I’ve been hearing the baby birds in the bushes and trees outside my window. When I stay up too late at night I can hear them crying out for their nourishment. In the hours of the morning when I’m still semi-comatose, yet beginning to awaken they are again peeping to be fed. At first it seemed like the oddest hours. Then I remembered both of my little chicks in their earliest days. It didn’t matter what our preconceptions were about time, sleep and hunger. When their bellies told them they were hungry, then it was time to eat.
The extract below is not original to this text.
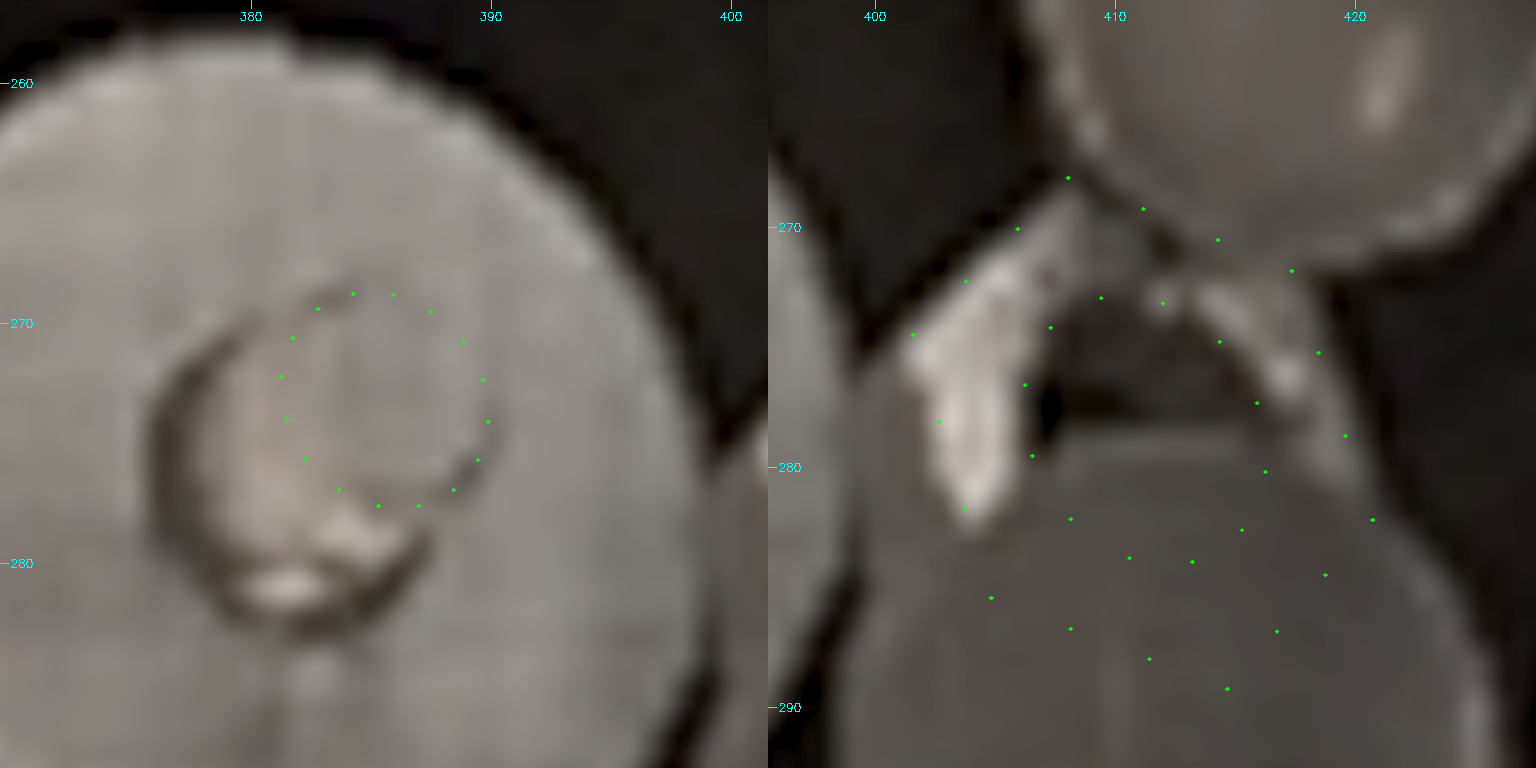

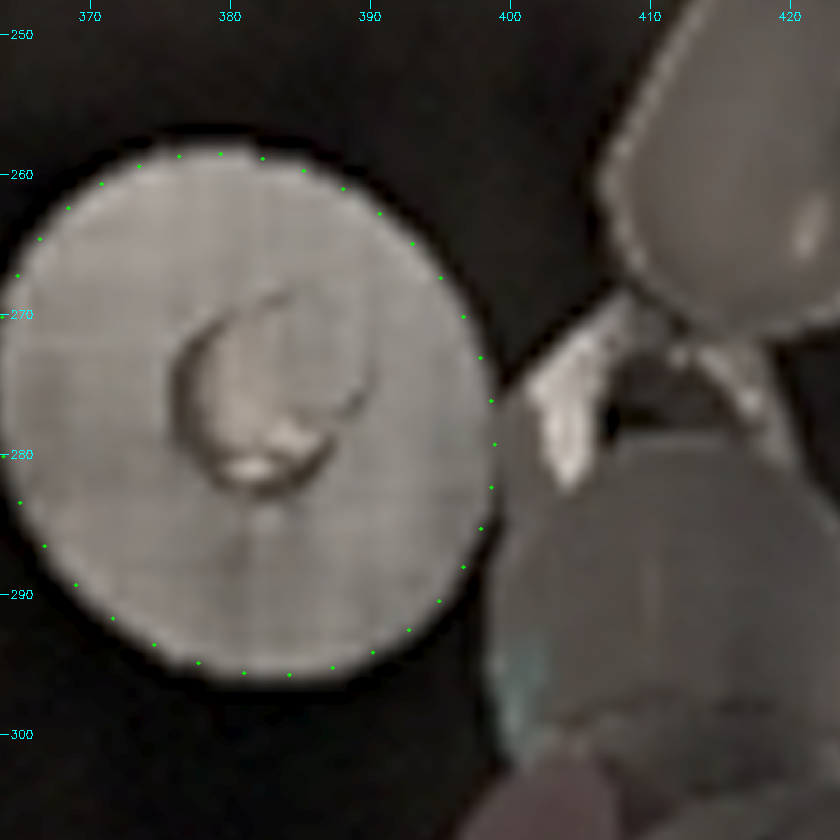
I wonder how long it will take for mama and daddy to regulate their eating…Or are they demand feed parents and feed whenever the little peeps get loud? For now I am enjoying their subtle interruptions to my sleep. It reminds me that it’s warmer outside. The grass is turning greener with each rain shower. The buds are almost ready to bloom on the trees.
By the time spring’s glory turns into summer’s heat the little birdies will have learned how to feed themselves. As much as I am a proponent for the empty nest, as I’ve always said I cannot wait until Du and I are empty nesters, I am glad that God gives us a little bit more time with our young ones than mama and daddy bird get.
God, You grant us a glimpse at Your wonderful mysteries. Thank You for letting us experience them.
I love those kind of moments– the, “Aha! I am grateful for this!” moment. Spring, I think, is usually full of those!